Welcher Wahnsinn treibt eigentlich die Leute, die glauben, die sozialen Netzwerke ersetzten bald die gewohnten Nachrichtenmedien wie Tageszeitung, Radio und Fernsehen? Ersetzen würde voraussetzen, dass etwas durch etwas anderes gleichwertig ausgetauscht würde. Facebook Co ersetzen nichts, sie lösen das Miteinander ab, das persönlich genommen werden könnte.
Es sprach der Häuptling der Indianer Wiglaf Droste: „Das Unpersönliche nehme ich persönlich, bin jedoch im Einzelfall nicht versöhnlich.“ Digital ist nicht analog. Wer miteinander spricht, der scheint schon jenseits von Kommunikation zu sein. Man gehört zur großen Kommunikationsgemeinschaft, wenn man sich in seiner Ruhe ständig von irgendwelchen Nachrichten stören lässt. Doch was lässt sich noch persönlich nehmen, wenn Meinungen und abgesabberte Äußerungen bei Facebook, Twitter und WhatsApp geschrieben werden?
Denkt jemand nach und übergibt seine Überlegungen dem digitalen Raubtier, dann kann es Stürme geben, die nur noch einen Rückzug als Reaktion erlauben.
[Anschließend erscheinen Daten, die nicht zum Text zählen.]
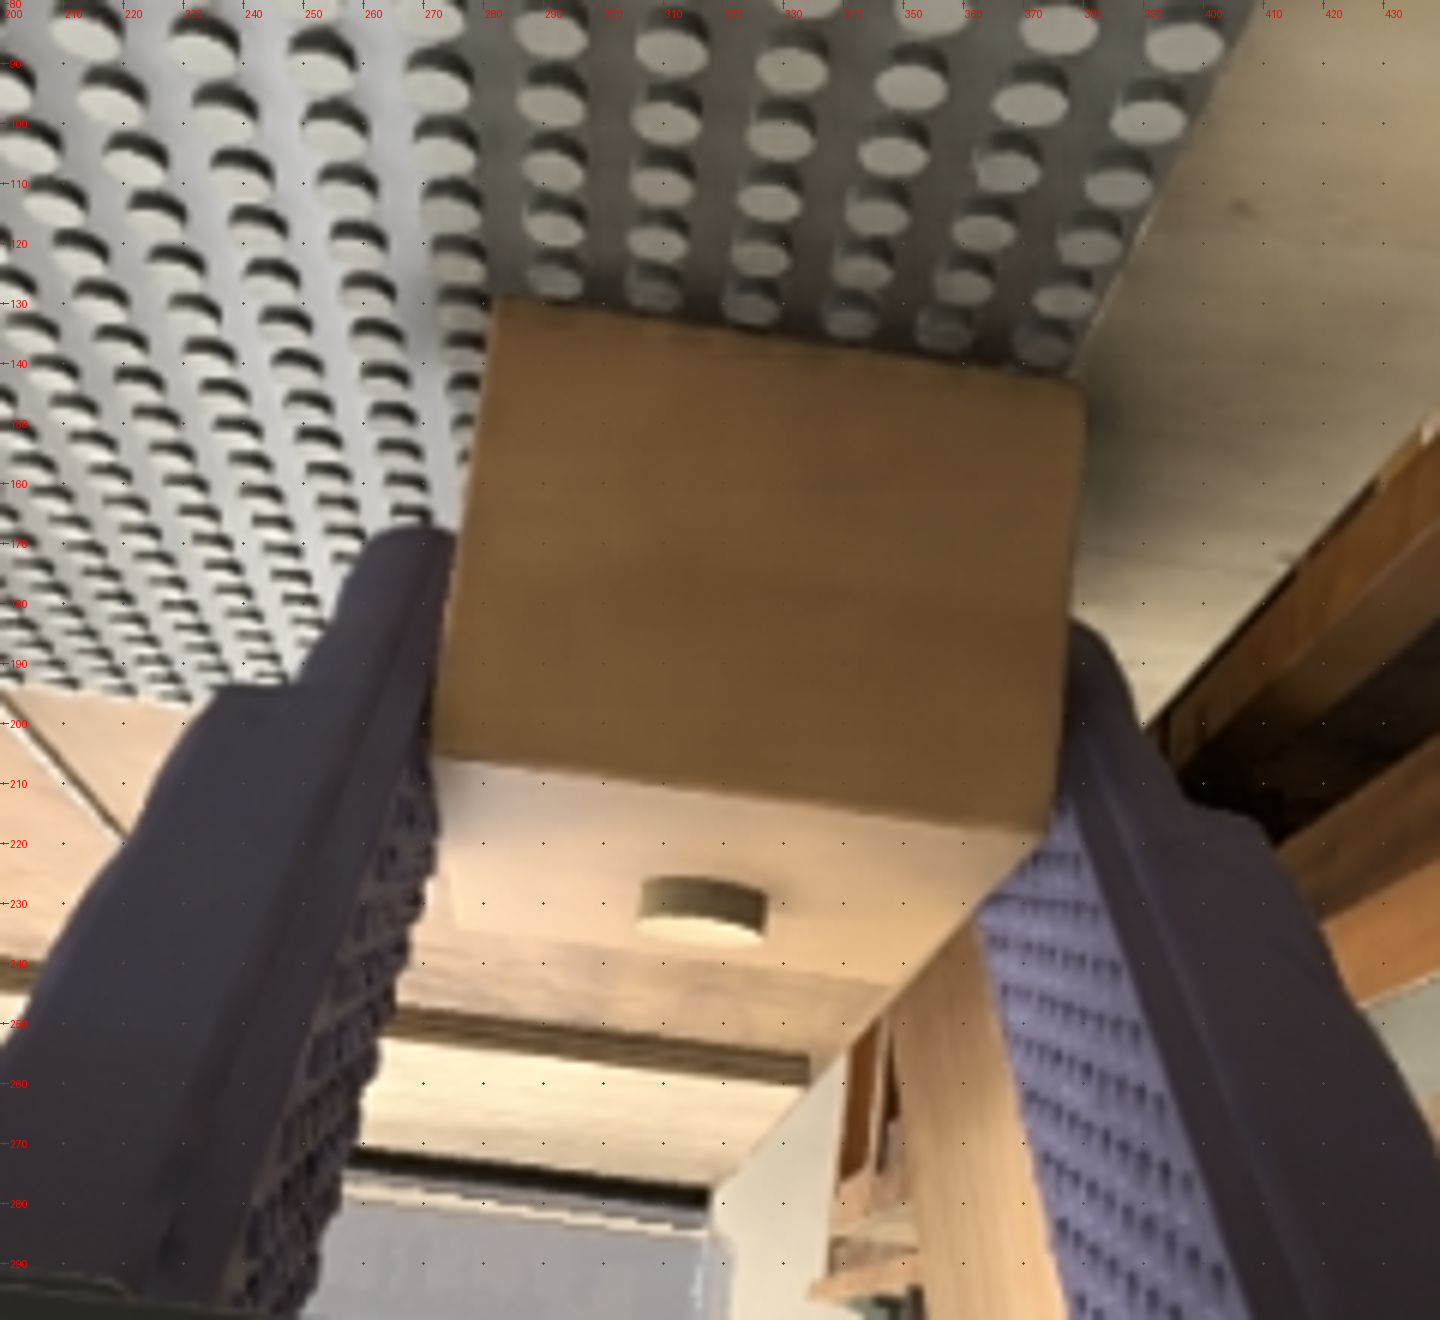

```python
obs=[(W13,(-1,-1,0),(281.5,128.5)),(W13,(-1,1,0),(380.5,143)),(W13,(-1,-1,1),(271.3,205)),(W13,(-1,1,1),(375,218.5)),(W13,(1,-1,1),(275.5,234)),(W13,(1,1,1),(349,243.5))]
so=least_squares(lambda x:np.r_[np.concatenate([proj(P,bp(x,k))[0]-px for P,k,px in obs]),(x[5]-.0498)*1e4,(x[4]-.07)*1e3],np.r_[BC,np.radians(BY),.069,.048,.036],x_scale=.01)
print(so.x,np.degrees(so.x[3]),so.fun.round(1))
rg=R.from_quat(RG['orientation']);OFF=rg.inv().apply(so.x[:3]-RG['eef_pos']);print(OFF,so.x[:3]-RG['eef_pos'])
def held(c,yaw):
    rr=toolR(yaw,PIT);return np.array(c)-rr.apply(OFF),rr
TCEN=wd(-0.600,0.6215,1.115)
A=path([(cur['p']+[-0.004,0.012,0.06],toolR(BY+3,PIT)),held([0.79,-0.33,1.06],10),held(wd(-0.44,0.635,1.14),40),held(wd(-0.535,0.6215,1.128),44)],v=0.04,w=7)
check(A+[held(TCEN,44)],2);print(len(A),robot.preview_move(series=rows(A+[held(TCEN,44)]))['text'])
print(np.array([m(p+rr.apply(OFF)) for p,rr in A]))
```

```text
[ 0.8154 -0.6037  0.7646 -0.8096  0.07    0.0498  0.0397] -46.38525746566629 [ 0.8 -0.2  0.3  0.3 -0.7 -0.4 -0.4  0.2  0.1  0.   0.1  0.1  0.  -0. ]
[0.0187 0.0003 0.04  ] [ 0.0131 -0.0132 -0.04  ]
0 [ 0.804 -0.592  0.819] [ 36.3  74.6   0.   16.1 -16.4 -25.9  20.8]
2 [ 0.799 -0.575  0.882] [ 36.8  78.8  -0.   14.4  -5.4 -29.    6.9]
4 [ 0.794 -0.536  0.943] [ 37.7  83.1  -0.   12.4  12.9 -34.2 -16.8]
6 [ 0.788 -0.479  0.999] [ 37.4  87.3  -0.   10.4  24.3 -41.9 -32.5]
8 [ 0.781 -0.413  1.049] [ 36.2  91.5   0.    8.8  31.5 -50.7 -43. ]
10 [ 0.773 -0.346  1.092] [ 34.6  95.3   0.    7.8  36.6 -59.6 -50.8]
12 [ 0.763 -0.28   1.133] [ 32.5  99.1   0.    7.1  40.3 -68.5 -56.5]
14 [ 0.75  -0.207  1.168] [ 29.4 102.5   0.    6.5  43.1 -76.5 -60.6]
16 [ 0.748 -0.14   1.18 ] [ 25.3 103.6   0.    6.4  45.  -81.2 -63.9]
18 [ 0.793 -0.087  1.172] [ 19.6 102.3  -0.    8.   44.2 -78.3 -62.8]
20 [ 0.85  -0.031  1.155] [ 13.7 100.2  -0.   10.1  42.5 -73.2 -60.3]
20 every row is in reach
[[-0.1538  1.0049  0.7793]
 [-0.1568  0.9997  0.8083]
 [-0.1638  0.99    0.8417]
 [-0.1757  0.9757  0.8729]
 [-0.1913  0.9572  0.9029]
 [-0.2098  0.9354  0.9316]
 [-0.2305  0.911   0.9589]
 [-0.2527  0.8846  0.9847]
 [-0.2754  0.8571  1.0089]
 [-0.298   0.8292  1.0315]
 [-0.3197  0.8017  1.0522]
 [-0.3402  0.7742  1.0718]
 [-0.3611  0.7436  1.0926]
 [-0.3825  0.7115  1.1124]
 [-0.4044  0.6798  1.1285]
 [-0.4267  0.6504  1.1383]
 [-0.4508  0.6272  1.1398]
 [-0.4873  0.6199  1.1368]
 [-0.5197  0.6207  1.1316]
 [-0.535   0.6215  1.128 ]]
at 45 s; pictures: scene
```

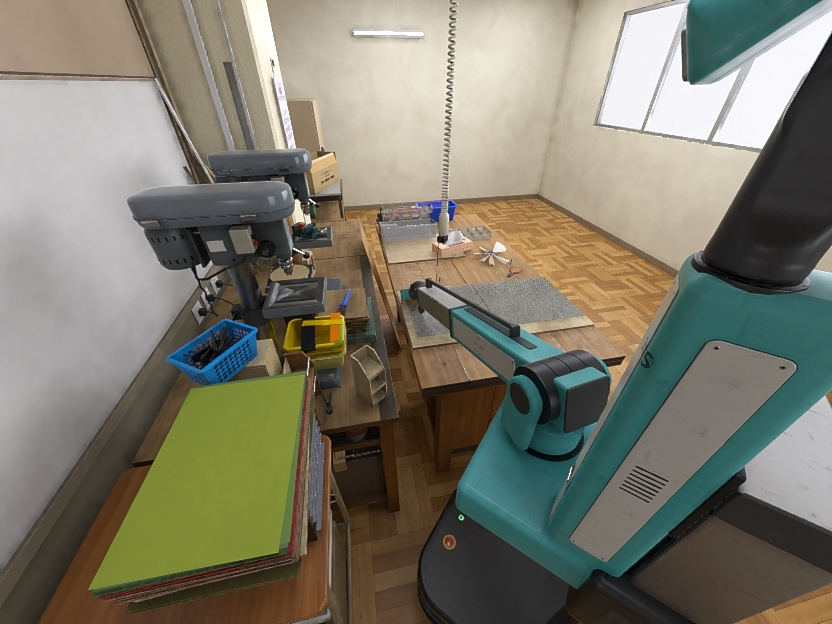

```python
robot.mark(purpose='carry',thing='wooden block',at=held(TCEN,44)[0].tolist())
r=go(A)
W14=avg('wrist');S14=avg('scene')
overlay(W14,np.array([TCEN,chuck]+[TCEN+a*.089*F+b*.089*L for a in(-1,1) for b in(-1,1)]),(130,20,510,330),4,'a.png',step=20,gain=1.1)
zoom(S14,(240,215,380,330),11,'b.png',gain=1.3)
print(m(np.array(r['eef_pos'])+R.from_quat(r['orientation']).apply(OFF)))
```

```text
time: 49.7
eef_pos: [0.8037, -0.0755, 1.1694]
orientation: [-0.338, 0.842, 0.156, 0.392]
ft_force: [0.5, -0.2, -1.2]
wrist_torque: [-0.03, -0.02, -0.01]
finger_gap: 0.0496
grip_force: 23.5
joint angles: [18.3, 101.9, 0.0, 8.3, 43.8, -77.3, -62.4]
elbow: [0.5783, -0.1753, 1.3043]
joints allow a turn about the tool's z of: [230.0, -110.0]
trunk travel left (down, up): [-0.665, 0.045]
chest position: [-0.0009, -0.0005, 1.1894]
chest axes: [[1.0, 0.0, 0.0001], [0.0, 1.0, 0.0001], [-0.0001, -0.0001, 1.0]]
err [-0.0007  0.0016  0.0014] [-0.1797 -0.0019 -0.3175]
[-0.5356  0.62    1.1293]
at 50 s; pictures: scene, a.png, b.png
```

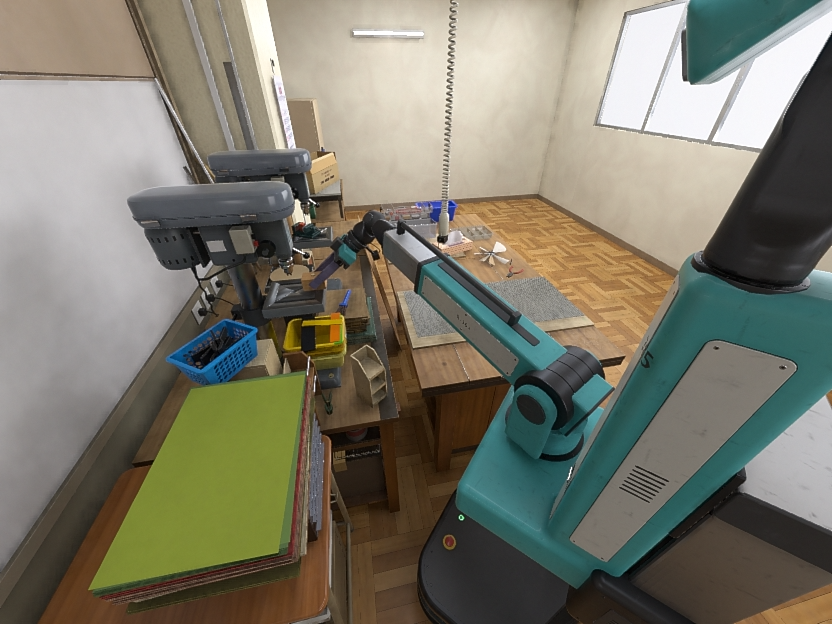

So ein Shitstorm walzt platt, was als Meinung, Gedanke, Überlegung erst eine kleine Pflanze war. Die Antwort kommt als Reflex, denn jede Sekunde Nachdenken würde die Teilhabe an diesem Pseudoentrüsten vereiteln. Eine Diskussion gibt es nicht und wenn es sie geben sollte, dann muss sie rein und unkritisch sein, nur keine Experimente. Dann lassen die Politiker von der SPD, den Grünen den AfD-Mann Junge ausladen, er darf nicht mit in die schöne Runde des SWR, es soll ja eine sachliche Diskussion werden. Sachlichkeit ist schon lange nicht mehr die Sache der Politiker. Wichtig ist: Keine Äußerung über die Lippen kommen lassen, die einen Shitstorm auslösen könnte, dafür aber glattgebügelte Sinnlossprüche, denen der digitale Schwarm folgt.
Strategie digital, statt Diskurs analog
Peter Boudgoust, der beim SWR als Intendant verantwortlich für das Zugeständnis an die Politiker ist, erklärt digital verwirrt dann auch noch: „Ich sehe meine Aufgabe vor allem darin, strategische Weichen zu stellen. Der SWR und der öffentlich-rechtliche Rundfunk insgesamt muss für alle Nutzer unverzichtbar bleiben.“ Man lerne, es geht um Strategie. Inhalte und ein Diskurs sind nicht gewollt. Oder der Intendant an die Arbeitsplätze gedacht, was man gerne tut, wenn irgendetwas totgeschlagen werden soll. Lieber Waffen exportieren, um zu töten, als hier im Lande Arbeitsplätze riskieren. Der SWR hat keine Menschen getötet, sondern den freien Meinungsaustausch, aber dafür haben jetzt einige Rechtsanwälte ihr Salär für die nächsten Wochen gesichert, denn der AfD-Mann hat nach den Worten von Hans-Jürgen Papier, dem langjährigen Präsidenten des Verfassungsgerichts, gute Chancen für das Einklagen eines Auftritts beim SWR.
Man kann nicht zurück!
Wie sehr die Digitalisierung unser gesellschaftliches Miteinander verändert hat, das ahnen wir erst. Kritiker werden ermahnt, dass ein Aussteigen gar nicht möglich sei. Das führt zur Frage: Gibt es ein richtiges Leben im Digitalen? Wobei die Frage eigentlich schon falsch gestellt ist, denn Leben ist analog und nicht digital. Diskurs und Meinungsaustausch haben ihren Sinn verloren, wenn es nicht auch zum Streit kommen darf. Da nehme ich es dem anderen persönlich übel, dass er mich nicht ausreden lässt, Unwahrheiten als Argumente anführt oder mich durch suggestive Fragen vorführen will. Es muss gestritten werden, damit man sich wieder versöhnen kann. Und es nicht die Frage, ob man aus der Entwicklung aussteigen kann, sondern ob man die Aussage eines anderen auch persönlich nehmen kann. Ein solcher Disput ist eine analoge Begegnung ohne virtuelle Anteile. Weg von der digitalen Vorherrschaft und dem digitalen Überbau! Mehr analog als digital bedeutet nicht, die technische Entwicklung durch ein Reset auf den Ursprungszustand zu katapultieren. Es bedeutet, weniger darüber nachdenken, wie man in der digitalen Welt mithalten kann, sondern mehr analog in Beziehung zu treten, denn zur Not kann man da einem anderen auch mal gegen das Schienbein treten.